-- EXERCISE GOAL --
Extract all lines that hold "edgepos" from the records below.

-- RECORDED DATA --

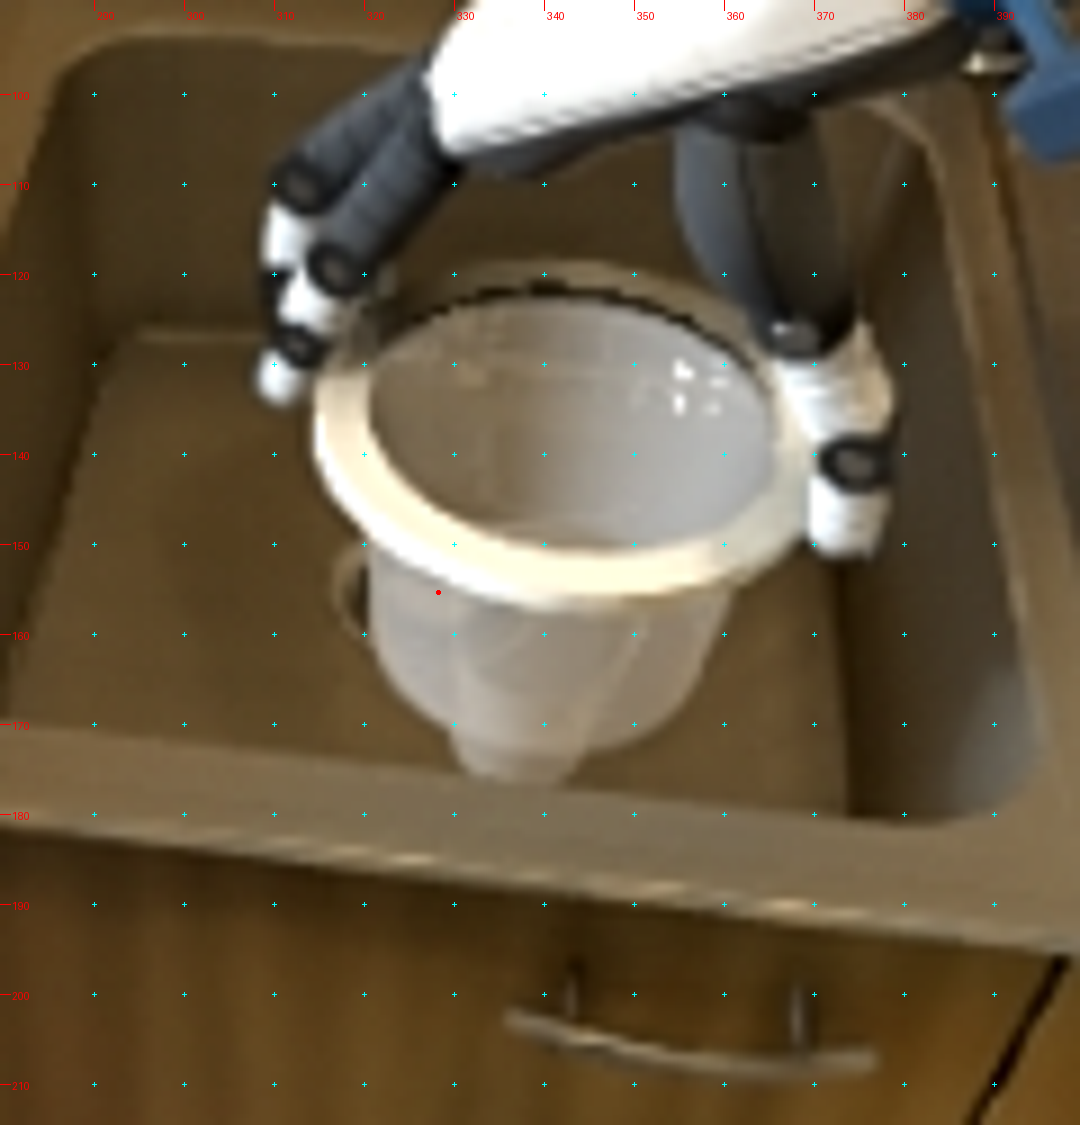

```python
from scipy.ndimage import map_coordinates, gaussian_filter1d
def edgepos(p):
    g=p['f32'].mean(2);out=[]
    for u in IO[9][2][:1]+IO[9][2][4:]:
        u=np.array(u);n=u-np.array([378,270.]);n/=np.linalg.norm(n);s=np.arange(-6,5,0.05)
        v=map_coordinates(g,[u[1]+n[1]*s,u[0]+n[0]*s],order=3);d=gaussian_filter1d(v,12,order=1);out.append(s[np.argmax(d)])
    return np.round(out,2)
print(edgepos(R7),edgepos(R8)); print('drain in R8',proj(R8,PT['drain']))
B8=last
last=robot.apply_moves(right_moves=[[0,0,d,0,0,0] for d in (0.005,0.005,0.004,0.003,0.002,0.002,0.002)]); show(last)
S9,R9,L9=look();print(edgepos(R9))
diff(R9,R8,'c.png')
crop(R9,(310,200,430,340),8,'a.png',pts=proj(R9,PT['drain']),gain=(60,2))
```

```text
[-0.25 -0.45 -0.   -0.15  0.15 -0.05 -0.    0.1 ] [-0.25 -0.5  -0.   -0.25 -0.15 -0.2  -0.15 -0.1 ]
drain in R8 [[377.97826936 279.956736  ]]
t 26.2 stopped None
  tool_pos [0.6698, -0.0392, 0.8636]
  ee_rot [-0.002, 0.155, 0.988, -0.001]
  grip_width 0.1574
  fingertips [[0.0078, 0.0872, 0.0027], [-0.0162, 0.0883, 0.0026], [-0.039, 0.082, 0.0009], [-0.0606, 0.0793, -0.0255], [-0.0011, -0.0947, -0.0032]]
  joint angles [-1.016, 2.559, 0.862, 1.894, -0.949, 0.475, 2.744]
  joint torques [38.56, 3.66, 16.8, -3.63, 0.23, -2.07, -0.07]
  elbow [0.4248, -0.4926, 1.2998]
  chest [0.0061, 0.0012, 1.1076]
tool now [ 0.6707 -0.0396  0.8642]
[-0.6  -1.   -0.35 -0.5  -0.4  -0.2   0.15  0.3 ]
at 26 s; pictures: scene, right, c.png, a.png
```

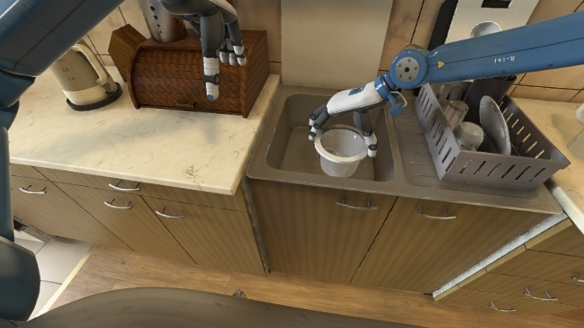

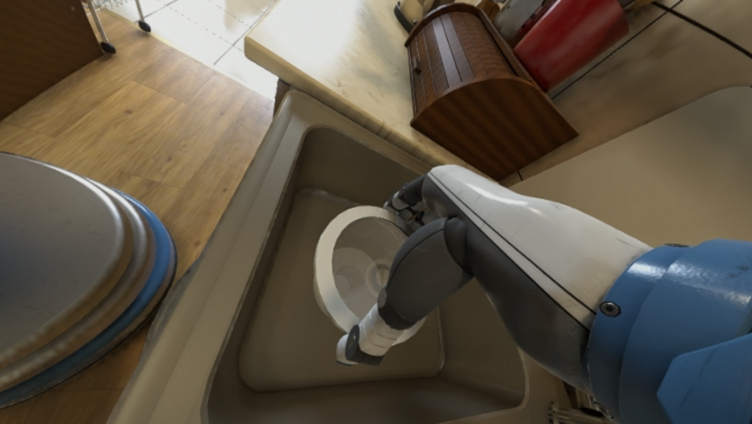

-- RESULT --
def edgepos(p):
print(edgepos(R7),edgepos(R8)); print('drain in R8',proj(R8,PT['drain']))
S9,R9,L9=look();print(edgepos(R9))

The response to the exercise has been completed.